По лицу оборотня скользнула гримаса боли, и он медленно открыл глаза. Пустой, какой-то потусторонний взгляд остановился на суетящихся вокруг людях, медленно обвел их и замер на стоящей в стороне Александре. Искра узнавания разорвала страшное беспамятство, янтарные глаза вспыхнули, и с бледных губ слетел еле слышный шепот:
— Сашка…
— Александра Павловна, вас там какой-то мужчина спрашивает, — к сидящей у постели мужа Саше подошел Виктор, один из охранников.
— Он представился?
— Нет, но очень просил вас позвать. Что ему ответить?

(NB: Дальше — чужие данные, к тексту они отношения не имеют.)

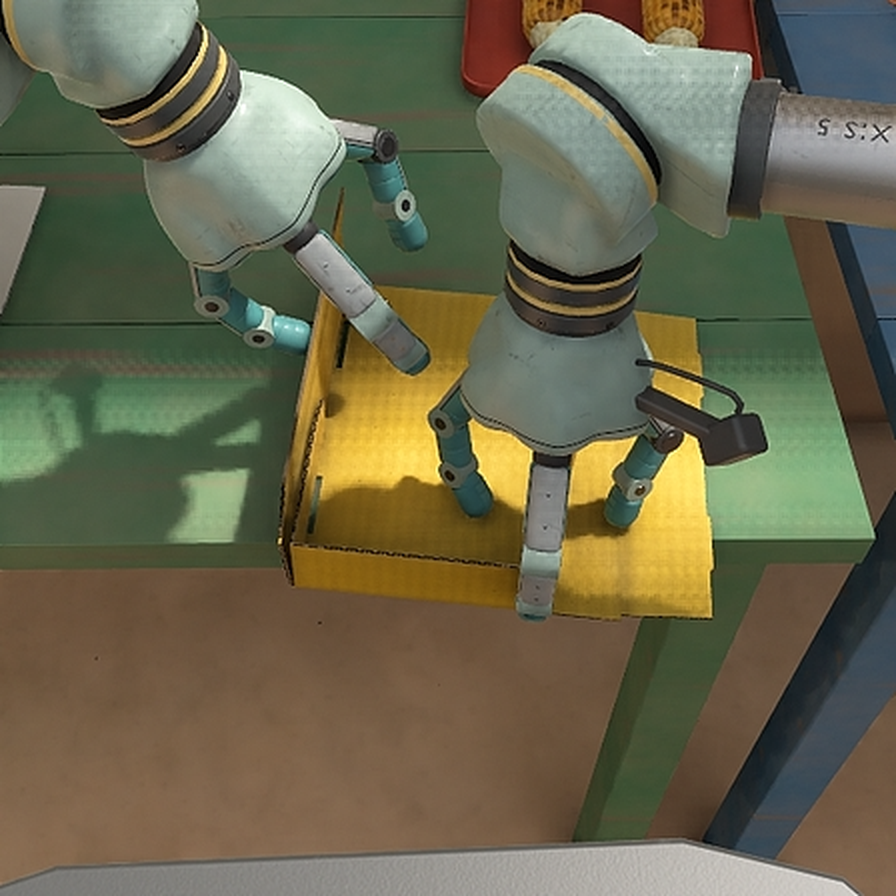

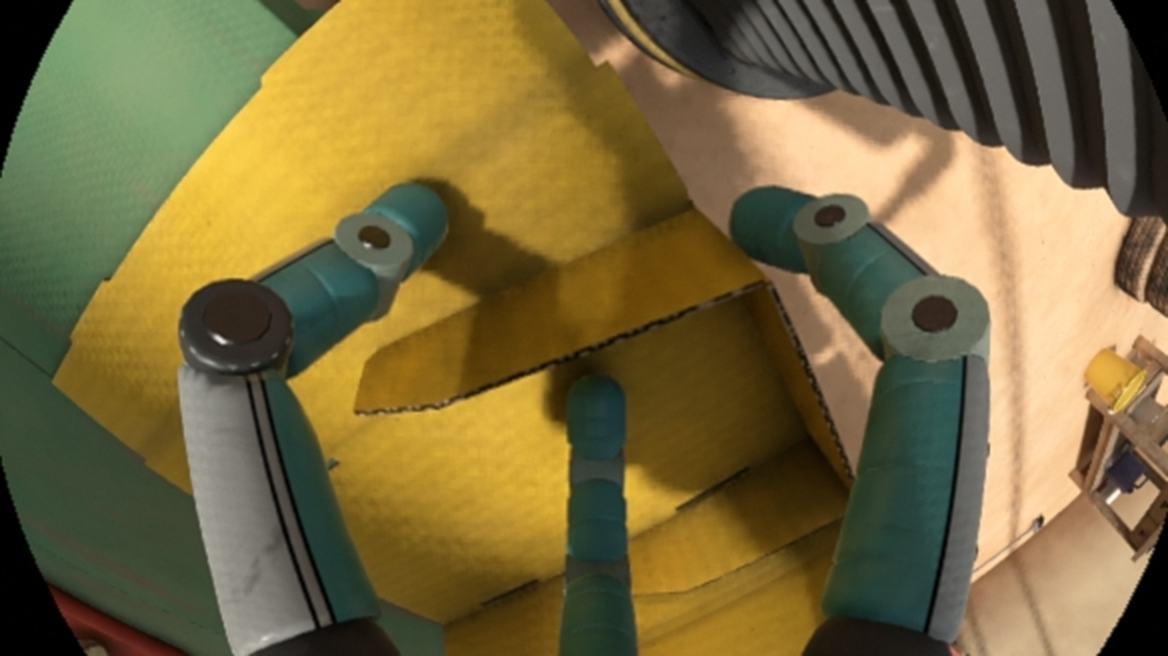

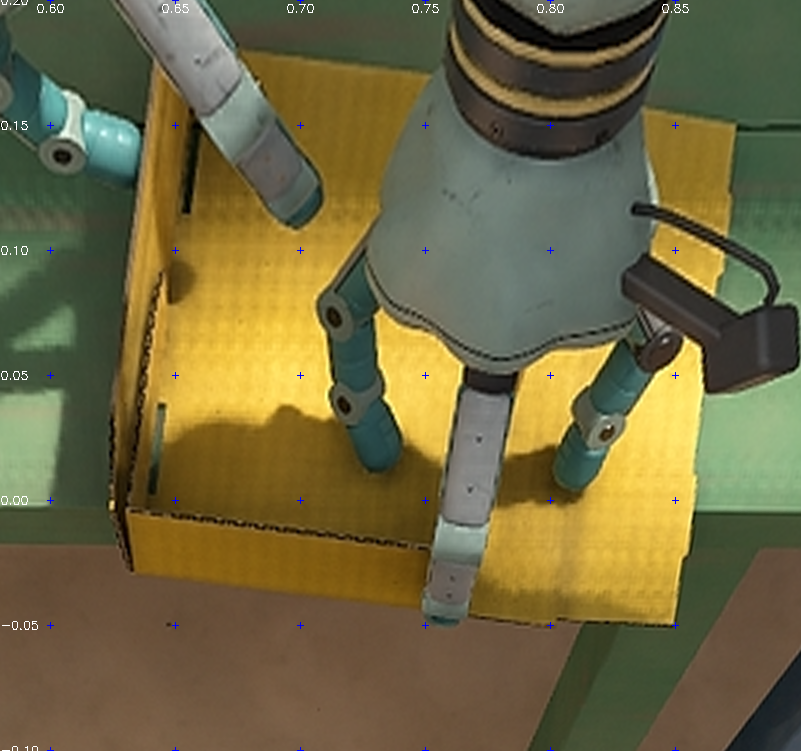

— Я сама поговорю с ним, — девушка кинула быстрый взгляд на спящего Глеба, решительно встала и направилась к выходу. Какое-то странное волнение подталкивало ее вперед, заставляло торопиться и сбивало дыхание.
Она быстро спускалась по лестнице, пытаясь успокоиться и перестать нервничать. Вид стоящего у поста медсестры мужчины заставил Александру замедлить шаг, и устало провести рукой по волосам. Нет… Только не сейчас…
— Саша, — голос говорящего был непривычно мягок.
Девушка сделала еще несколько шагов, и замерла напротив высокого, седого мужчины.
— Здравствуй, папа, — спокойно поздоровалась она.
— Мне нужно поговорить с тобой, — взгляд отца был, как и прежде, строгим и решительным, но где-то, в самой глубине его глаз, Саша увидела какое-то тщательно скрываемое чувство. Обострившееся восприятие подсказывало ей, что полковник волнуется и не может собраться с мыслями, — я не знал, что у вас произошло. Мы можем отойти в сторонку? — покосился он на застывшего за спиной Александры охранника.
— Да, конечно, — девушка приглашающе указала рукой на стоящие в холле кресла.
Отец и дочь, не сговариваясь, заняли места напротив друг друга. Несколько минут прошли в молчании. Наконец, Станкевич-старший не выдержал и, откашлявшись, заговорил:
— Саша, я должен извиниться перед тобой… Ну, за тот случай, — полковник неловко крутил в руках портсигар, — я был неправ.
Ему ужасно хотелось закурить, чтобы избавиться от сосущего, неуютного чувства вины, но он не рискнул достать сигарету.
Александра пристально смотрела на своего отца и молчала.
— Понимаю, тебе сейчас не до этого… Но… Сань, прости меня, а? — Павел Владимирович тяжело сглотнул, — я не хотел… Просто, фотографии увидел и нахлынуло… не собирался я тебя выгонять…
— Знаю, — тихо ответила Александра, — я потом уже поняла. Только, гордость не позволила вернуться.
— Простишь? — с затаенной надеждой, поднял на нее глаза полковник.
Саша вглядывалась в лицо отца, замечая появившиеся глубокие морщины на лбу, набрякшие мешки под глазами, седину, посеребрившую некогда рыжеватую шевелюру, горькую складку у рта… Чувство сожаления шевельнулось глубоко внутри. От Павла Владимировича разило одиночеством и какой-то безнадежностью.
— Да. И ты меня прости, ладно? — глядя ему в глаза, вымолвила Александра.
Сейчас, когда у нее у самой были дети, она поняла, что не имела права так категорично обрезать все нити, связывающие ее с отцом. Ну, да, что уж теперь… Гордость — фамильная черта Станкевичей — передалась и ей.
— Как твой муж?
— Лучше. Врачи надеются, что все обойдется. Главное, он пришел в себя.
— Ну, они, вообще, живучие…
— Папа…
— Да, нет, это я так. Хорошо, что ему легче.